Others did the typical squat and booty challenges that never seem to work.

The fitness industry is plagued with random workouts only designed to break a sweat.

But what happens when you have a client with a performance goal?

Yes you could probably lose 20lbs doing HIIT or boot camps or anything really if you’re eating the right amount of food. But programming for serious athletes with serious goals? That’s a different ball game altogether.

The principles are all the same.

We read, we learn, we get inspired, we borrow from each other.

There’s a plethora of articles and books on the subject free for all knowledge seekers to read.

From fad diets to fasting, to macros, counting calories, eating intuitively, not eating at all, my method, your method, their method. It’s all the same.

We’ve all read the same books, or maybe we haven’t?

Maybe you’re content with a degree. Others perhaps a weekend course.

So then what separate coaches?

Is it the letters after their name?

Is it an expensive university degree?

Is it their naked bodies everywhere on social?

Or is it their Instagram Bio?

If you haven’t realized where I’m going with this, then read on.

The right answer is this.
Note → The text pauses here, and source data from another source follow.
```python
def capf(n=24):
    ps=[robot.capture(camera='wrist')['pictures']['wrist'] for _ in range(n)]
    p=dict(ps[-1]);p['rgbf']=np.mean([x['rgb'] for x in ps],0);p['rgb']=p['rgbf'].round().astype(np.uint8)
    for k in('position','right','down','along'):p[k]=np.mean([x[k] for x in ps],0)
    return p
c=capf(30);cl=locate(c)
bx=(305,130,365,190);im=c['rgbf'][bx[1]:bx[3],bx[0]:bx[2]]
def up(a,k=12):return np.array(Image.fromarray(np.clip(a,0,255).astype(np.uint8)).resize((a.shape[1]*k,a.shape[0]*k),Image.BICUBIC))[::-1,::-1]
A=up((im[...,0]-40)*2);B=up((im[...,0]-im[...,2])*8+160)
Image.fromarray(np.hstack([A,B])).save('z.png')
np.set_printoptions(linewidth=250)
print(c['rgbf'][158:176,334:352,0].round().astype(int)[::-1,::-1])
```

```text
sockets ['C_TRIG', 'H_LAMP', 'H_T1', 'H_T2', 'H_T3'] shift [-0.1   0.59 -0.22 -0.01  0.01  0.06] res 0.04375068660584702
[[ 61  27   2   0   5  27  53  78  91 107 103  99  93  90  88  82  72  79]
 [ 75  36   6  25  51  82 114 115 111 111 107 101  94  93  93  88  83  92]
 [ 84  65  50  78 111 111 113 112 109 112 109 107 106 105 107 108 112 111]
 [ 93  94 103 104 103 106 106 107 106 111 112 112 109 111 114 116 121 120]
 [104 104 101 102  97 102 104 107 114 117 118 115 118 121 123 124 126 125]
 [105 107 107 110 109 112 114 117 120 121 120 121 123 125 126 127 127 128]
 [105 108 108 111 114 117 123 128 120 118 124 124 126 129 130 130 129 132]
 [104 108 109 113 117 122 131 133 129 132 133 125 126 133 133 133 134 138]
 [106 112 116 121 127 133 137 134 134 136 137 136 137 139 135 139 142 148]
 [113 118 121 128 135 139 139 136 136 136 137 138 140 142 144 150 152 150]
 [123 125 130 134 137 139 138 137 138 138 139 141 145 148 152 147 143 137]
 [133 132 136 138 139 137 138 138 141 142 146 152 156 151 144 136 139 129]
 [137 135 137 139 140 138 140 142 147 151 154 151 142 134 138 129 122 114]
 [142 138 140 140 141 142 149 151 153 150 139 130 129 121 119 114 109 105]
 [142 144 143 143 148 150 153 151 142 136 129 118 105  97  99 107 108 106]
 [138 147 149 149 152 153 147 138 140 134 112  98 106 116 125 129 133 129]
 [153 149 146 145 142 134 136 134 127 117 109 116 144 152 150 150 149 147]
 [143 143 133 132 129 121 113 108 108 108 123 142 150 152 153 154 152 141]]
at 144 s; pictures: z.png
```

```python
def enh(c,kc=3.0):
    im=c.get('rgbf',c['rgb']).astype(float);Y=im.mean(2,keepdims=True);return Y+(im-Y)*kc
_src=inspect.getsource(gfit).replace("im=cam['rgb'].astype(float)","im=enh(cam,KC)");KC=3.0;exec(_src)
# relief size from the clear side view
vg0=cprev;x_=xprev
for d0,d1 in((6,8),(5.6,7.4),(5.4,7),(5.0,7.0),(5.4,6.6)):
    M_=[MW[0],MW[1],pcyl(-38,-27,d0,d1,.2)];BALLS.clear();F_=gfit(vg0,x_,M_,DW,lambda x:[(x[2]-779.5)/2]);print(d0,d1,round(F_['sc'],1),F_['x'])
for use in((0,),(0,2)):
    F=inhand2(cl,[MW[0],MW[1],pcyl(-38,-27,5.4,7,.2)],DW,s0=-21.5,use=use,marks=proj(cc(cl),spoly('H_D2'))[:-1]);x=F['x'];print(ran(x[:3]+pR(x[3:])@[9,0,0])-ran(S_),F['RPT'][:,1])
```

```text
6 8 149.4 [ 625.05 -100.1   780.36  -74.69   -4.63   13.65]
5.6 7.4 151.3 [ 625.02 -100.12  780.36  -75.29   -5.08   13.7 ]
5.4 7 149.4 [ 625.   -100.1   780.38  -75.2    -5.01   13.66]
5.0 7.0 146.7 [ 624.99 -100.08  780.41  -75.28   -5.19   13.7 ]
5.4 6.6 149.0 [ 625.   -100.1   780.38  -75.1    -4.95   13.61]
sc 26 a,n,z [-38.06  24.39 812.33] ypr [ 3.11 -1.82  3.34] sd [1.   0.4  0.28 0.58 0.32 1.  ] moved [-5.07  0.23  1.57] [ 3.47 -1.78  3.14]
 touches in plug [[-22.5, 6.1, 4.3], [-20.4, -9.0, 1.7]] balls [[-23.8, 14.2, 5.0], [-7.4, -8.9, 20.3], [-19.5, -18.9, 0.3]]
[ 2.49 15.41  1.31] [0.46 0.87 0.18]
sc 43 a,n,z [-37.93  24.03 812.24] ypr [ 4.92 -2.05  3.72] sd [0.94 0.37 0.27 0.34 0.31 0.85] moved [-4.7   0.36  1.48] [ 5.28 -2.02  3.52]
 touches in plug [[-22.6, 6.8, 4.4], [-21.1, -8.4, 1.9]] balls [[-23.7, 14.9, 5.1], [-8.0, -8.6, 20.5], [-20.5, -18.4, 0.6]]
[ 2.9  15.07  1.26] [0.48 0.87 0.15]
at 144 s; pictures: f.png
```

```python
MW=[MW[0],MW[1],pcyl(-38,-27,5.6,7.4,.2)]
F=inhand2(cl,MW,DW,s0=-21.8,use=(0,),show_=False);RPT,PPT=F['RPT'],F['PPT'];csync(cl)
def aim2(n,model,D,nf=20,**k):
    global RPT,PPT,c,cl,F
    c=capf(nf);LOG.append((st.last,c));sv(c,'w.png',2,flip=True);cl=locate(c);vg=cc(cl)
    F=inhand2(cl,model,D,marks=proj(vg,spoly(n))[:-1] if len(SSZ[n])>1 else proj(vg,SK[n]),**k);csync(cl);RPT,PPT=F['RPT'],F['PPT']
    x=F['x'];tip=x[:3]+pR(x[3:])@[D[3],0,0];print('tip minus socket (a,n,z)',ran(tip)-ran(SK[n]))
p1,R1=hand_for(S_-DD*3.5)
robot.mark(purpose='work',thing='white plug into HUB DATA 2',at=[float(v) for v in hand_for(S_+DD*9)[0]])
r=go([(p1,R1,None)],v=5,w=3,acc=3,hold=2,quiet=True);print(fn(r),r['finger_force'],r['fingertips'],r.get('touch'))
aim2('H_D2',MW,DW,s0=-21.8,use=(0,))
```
The people.

The people separate the coaches. The good ones, from the bad ones.

It’s the client, the student, the athlete, or whatever you like to call them.

It’s your relationship with them. It’s how more human and less robotic your connection seems.

See everybody wants results, but people are not results oriented. You are.

You fear that your value is in the result that you forget about the process, the journey, and the support.

You forget to provide a solid relationship of trust.

You communicate once a week. Barely, or never.

You automate.

You systemise.

But the people aren’t numbers.

They cannot be put into a system.

Yes, they come to you to fix their problems. But being results oriented isn’t enough. You have to be with them in the process.

All programs work (granted you know what you’re doing).

But why did they choose you?

Why do they stick with you?

It always comes back to one thing.

It’s not the program (they don’t care about that)

It’s not the results (at least not entirely)

It’s your relationship with them.

It’s the care.

It’s the trust.

The journey, the process, the service, the support, the bending over backwards, because you appreciate them as humans, not as paying clients. Because you’re invested and genuinely care about them.

You see coaching isn’t just about the right number of sets, reps, exercise variation, intensities, and proper periodization.

It’s not about you standing their counting reps a meter away as they exercise.

Or yelling at them when they’re tired.

Programming cannot fix " I hate this, I really suck I want to stop” or “I can’t move my back I did something wrong” or “I really cannot find the motivation to workout” or “I don’t even know why I’m doing this”.

If you’re a coach in 2021 or want to become one, get ready to step up your game and do more listening, supporting, and communicating.

Spend more time building relationships with your athletes and maybe you’d be ever so lucky as myself and grow wonderful connections with wonderful people.

If you’re struggling with writing programs or your programs are too random, read more books.

If you’re on your phone while your client is working out, maybe you need a different job.

Whatever you do, always try to raise the bar.